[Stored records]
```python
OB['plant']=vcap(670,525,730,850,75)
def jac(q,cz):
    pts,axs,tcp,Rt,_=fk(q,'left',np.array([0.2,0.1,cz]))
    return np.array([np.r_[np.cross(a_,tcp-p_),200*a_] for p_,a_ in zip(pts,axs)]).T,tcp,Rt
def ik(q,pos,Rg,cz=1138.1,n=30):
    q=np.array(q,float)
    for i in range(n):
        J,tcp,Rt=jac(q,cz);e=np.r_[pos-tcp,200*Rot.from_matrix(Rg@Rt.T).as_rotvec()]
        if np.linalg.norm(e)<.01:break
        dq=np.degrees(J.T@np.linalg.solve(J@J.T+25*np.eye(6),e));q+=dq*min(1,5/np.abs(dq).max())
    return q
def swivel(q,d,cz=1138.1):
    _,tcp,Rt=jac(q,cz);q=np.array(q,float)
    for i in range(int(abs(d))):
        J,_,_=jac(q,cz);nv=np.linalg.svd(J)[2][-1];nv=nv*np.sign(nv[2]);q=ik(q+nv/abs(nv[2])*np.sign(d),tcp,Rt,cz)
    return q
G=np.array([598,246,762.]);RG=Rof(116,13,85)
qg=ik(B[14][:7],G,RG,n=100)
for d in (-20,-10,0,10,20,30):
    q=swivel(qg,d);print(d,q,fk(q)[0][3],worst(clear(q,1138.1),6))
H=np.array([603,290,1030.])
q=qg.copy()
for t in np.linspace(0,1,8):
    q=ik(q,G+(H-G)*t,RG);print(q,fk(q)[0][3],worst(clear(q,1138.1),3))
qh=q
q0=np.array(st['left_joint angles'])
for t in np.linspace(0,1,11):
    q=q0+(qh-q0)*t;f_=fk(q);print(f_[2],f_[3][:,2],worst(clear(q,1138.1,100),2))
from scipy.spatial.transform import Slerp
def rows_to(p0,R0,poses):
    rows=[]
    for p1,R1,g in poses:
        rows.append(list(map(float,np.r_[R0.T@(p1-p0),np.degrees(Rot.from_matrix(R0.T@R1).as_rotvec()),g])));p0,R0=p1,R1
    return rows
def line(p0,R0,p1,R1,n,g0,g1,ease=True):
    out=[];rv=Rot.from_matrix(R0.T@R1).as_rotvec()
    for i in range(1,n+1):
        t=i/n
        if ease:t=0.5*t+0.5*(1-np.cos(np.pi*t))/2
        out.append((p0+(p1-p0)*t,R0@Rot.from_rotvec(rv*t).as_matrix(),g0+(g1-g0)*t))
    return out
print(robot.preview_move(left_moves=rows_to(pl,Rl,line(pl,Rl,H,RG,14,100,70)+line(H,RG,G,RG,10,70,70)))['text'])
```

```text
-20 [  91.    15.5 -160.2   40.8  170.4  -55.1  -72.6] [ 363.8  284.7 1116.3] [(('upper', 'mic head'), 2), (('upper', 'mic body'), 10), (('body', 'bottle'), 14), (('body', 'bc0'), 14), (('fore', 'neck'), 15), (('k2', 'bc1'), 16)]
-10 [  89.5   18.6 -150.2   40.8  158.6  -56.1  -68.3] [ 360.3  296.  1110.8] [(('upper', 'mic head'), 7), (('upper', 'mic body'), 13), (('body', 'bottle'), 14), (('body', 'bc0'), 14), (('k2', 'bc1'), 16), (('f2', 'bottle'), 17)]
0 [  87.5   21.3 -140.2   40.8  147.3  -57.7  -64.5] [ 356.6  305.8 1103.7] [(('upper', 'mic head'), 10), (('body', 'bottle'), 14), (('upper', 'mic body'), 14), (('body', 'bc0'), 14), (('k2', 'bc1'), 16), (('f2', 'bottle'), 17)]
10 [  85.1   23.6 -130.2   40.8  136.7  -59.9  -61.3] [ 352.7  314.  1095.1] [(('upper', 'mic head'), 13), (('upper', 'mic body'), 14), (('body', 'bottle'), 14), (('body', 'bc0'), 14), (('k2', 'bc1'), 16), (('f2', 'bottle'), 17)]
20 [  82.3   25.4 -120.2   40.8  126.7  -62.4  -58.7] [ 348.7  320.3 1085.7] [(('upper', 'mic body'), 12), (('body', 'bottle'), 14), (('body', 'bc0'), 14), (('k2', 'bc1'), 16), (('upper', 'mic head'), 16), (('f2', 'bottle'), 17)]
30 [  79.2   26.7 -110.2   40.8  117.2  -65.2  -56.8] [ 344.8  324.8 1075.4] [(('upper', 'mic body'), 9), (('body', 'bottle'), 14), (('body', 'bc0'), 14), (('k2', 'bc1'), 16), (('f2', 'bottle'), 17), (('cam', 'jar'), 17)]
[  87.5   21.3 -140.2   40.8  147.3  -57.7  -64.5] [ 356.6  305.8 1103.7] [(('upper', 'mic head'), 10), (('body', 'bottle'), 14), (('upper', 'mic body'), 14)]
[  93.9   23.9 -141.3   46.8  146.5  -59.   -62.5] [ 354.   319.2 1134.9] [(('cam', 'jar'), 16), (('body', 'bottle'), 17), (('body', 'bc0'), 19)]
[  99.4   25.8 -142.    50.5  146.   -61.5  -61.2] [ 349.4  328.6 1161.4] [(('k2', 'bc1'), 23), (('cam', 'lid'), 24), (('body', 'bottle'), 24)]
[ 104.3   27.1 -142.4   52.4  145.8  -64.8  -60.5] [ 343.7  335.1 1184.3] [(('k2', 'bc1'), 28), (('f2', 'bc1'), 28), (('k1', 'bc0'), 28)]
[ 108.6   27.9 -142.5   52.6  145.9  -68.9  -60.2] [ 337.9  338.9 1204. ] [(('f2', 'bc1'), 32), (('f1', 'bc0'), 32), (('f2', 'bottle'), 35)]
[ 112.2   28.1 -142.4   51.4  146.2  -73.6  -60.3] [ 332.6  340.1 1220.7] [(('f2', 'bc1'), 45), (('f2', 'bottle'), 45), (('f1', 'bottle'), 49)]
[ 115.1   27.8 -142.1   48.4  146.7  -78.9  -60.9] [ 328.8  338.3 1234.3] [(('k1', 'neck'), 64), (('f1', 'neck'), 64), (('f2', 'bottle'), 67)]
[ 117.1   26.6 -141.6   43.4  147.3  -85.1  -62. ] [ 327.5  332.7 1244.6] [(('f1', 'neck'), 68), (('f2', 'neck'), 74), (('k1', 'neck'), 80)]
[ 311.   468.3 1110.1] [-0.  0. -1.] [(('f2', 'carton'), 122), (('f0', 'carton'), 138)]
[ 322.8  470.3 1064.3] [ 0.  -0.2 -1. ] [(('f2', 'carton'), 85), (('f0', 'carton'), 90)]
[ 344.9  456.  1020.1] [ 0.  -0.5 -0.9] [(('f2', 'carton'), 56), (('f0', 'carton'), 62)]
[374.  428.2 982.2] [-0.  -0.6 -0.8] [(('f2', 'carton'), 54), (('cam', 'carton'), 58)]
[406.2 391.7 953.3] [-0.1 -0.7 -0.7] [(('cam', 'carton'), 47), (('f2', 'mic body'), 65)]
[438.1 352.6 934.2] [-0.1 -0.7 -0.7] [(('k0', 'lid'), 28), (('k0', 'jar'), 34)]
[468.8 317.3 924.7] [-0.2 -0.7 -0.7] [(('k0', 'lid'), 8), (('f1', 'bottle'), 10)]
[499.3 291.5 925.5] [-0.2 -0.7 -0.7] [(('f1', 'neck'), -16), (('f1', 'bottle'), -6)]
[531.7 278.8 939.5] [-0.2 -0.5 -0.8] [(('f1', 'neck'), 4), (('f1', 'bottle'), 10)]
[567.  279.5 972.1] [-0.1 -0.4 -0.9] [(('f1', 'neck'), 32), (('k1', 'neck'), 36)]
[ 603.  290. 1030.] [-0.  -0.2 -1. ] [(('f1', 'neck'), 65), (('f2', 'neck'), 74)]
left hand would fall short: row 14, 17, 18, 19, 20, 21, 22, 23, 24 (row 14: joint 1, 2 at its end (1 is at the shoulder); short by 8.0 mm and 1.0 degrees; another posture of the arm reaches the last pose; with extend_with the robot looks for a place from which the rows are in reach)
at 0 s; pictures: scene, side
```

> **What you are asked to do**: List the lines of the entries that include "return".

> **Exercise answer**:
    return np.array([np.r_[np.cross(a_,tcp-p_),200*a_] for p_,a_ in zip(pts,axs)]).T,tcp,Rt
    return q
    return q
    return rows
    return out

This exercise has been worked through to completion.